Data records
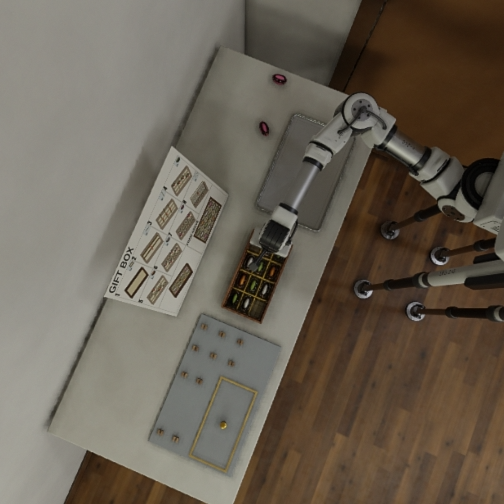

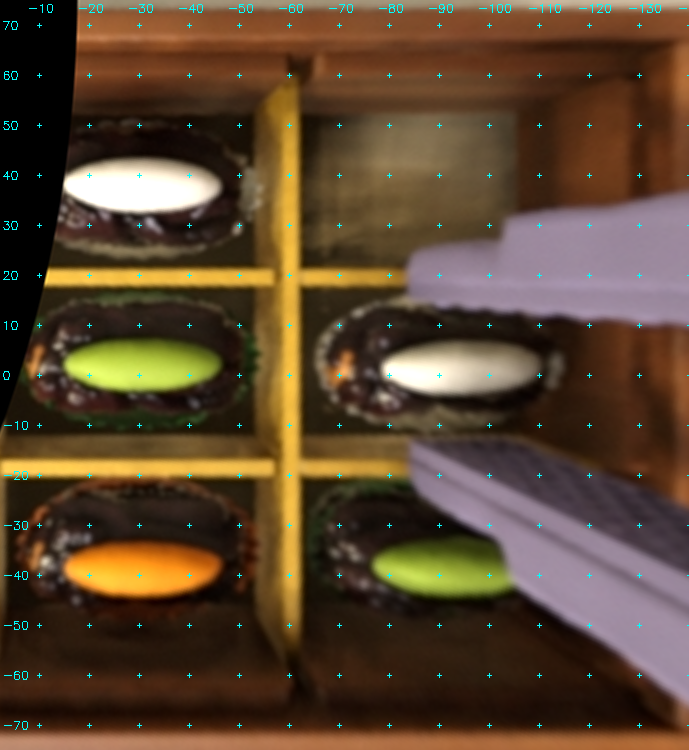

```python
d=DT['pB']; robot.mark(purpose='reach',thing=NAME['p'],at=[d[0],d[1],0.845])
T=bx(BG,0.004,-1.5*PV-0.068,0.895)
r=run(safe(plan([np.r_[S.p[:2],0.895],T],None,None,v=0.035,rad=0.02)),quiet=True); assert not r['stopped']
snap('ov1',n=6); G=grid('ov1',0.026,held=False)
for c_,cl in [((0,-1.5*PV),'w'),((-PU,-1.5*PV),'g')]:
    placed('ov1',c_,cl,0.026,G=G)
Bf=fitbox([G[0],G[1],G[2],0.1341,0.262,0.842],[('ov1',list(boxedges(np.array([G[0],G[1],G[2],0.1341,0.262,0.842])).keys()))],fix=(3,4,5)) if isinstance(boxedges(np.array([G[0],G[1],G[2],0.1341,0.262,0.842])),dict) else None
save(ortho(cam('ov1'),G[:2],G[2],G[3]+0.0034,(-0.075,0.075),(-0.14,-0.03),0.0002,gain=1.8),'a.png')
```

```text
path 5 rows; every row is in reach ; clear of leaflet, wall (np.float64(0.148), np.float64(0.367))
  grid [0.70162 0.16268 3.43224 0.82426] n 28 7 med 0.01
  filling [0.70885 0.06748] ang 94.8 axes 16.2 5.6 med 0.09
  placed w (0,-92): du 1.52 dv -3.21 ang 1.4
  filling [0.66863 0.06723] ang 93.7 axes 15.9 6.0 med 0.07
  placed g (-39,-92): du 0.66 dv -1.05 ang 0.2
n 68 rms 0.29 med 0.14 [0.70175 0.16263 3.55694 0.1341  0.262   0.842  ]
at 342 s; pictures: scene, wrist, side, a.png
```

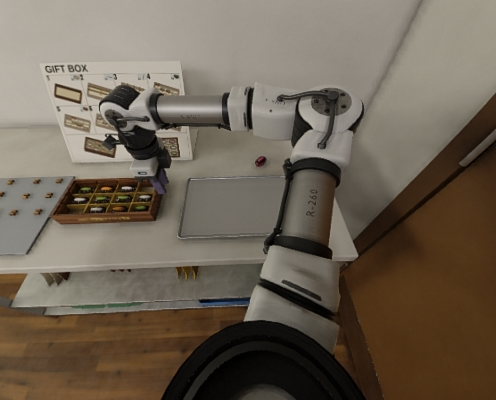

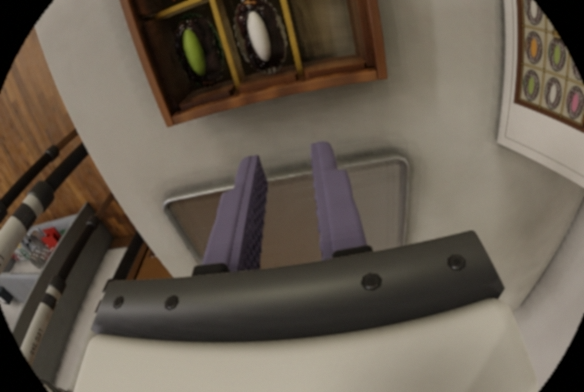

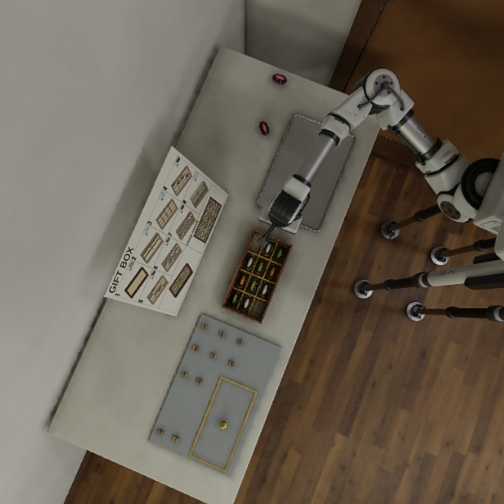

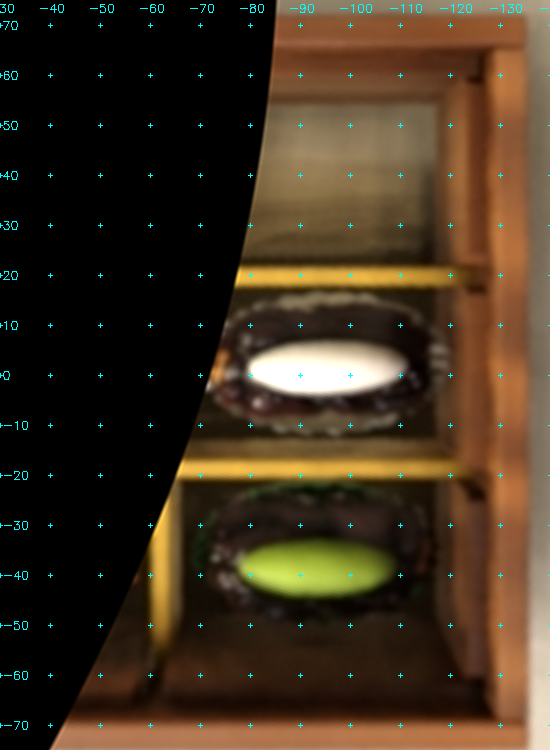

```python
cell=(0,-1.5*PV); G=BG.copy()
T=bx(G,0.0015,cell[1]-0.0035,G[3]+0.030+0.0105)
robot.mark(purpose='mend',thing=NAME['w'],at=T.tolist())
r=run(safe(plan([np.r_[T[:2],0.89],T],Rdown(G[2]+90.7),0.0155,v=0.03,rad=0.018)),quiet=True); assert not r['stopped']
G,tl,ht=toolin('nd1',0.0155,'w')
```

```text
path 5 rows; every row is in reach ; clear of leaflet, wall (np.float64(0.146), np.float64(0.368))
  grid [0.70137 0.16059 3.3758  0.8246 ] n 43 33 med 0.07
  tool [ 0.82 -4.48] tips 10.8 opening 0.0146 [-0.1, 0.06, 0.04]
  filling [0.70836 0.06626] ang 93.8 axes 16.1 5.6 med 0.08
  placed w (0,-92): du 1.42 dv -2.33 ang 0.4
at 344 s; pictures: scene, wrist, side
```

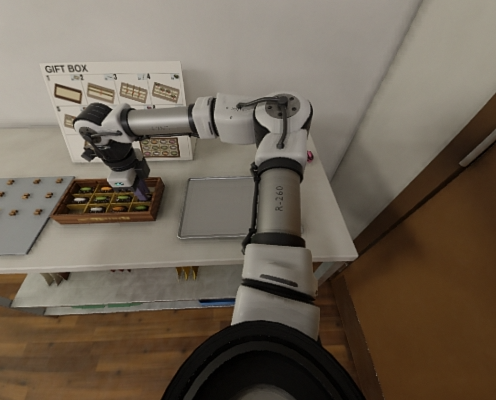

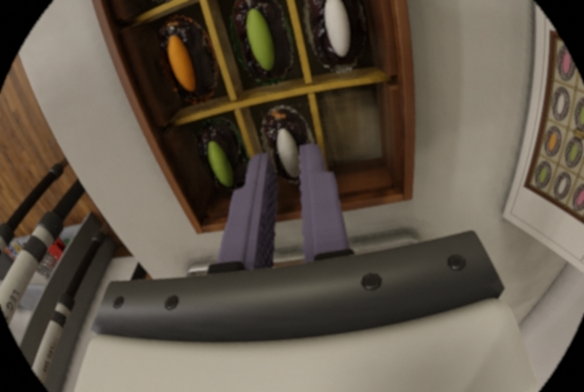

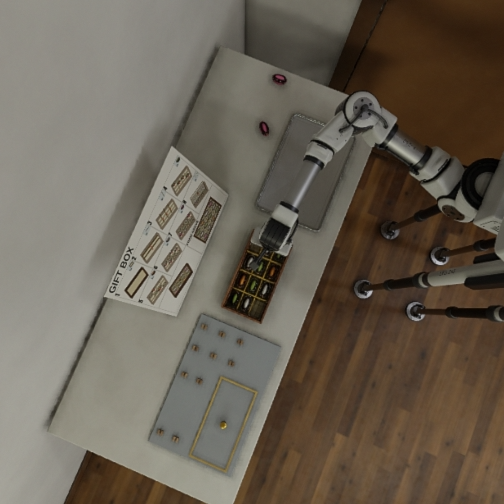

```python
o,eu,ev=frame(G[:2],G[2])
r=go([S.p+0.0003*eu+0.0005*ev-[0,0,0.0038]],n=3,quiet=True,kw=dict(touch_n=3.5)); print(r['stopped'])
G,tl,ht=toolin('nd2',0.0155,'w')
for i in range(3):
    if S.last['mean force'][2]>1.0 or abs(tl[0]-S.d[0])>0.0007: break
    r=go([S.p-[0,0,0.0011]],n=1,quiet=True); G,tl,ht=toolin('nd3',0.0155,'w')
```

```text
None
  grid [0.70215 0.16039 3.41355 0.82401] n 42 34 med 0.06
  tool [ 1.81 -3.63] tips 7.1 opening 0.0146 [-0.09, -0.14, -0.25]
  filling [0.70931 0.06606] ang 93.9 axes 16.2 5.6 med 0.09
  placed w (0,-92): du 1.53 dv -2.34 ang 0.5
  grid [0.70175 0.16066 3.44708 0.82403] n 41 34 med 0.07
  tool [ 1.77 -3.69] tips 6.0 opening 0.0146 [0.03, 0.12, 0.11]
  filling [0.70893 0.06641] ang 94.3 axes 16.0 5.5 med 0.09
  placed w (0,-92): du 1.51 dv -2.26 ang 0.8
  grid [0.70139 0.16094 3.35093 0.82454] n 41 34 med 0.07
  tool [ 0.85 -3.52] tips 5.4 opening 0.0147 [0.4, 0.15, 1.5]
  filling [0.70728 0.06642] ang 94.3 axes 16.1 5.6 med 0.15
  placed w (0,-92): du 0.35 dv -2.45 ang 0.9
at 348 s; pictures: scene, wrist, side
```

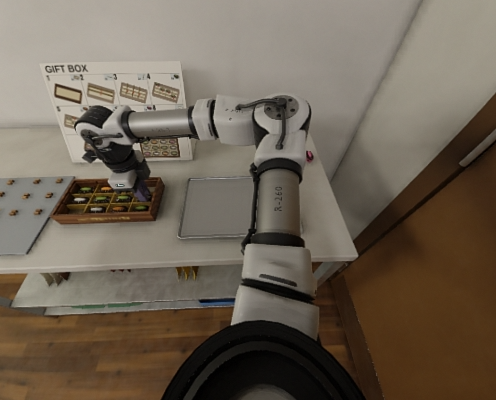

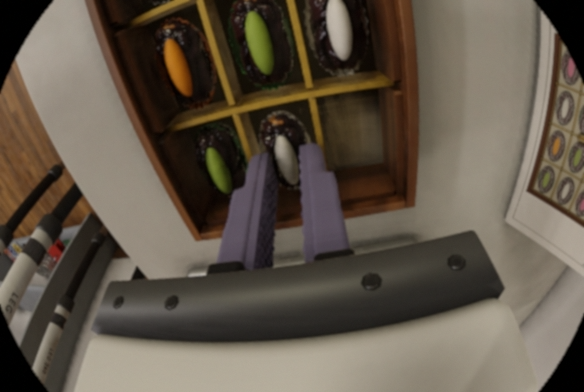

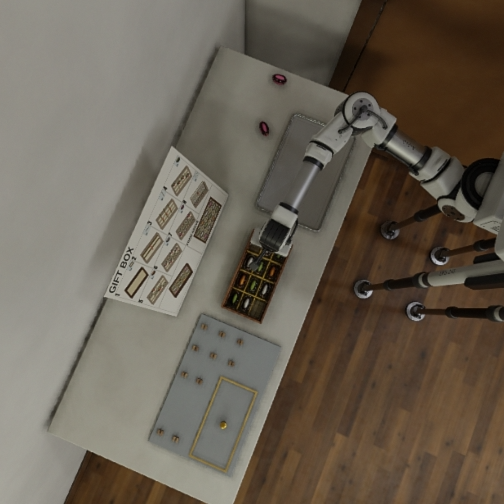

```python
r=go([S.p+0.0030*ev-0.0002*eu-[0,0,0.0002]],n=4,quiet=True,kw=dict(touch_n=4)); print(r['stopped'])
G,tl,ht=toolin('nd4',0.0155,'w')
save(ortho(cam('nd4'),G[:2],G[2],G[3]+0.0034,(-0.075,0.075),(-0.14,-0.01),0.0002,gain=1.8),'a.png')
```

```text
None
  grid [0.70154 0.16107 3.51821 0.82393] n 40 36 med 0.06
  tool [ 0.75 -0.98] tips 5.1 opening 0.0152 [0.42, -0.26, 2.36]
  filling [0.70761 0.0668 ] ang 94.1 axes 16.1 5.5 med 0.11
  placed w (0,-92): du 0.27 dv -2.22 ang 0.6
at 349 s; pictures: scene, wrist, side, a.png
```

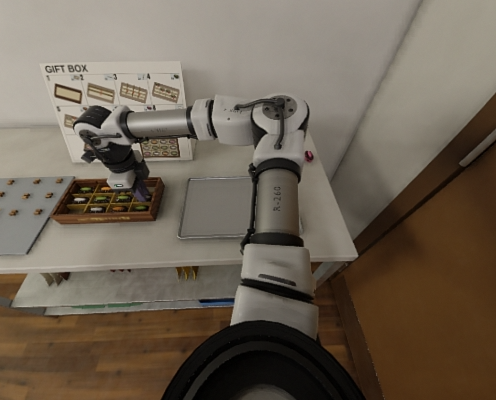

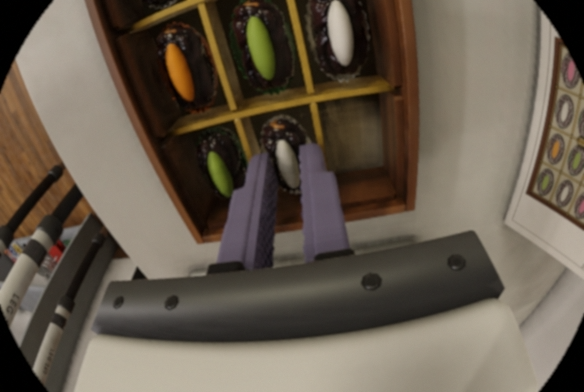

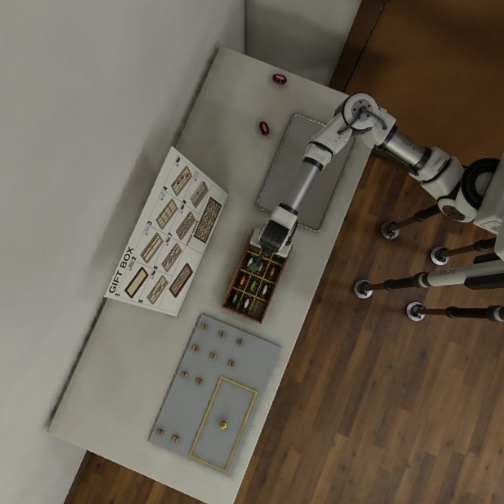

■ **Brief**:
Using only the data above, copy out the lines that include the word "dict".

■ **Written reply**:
Bf=fitbox([G[0],G[1],G[2],0.1341,0.262,0.842],[('ov1',list(boxedges(np.array([G[0],G[1],G[2],0.1341,0.262,0.842])).keys()))],fix=(3,4,5)) if isinstance(boxedges(np.array([G[0],G[1],G[2],0.1341,0.262,0.842])),dict) else None
r=go([S.p+0.0003*eu+0.0005*ev-[0,0,0.0038]],n=3,quiet=True,kw=dict(touch_n=3.5)); print(r['stopped'])
r=go([S.p+0.0030*ev-0.0002*eu-[0,0,0.0002]],n=4,quiet=True,kw=dict(touch_n=4)); print(r['stopped'])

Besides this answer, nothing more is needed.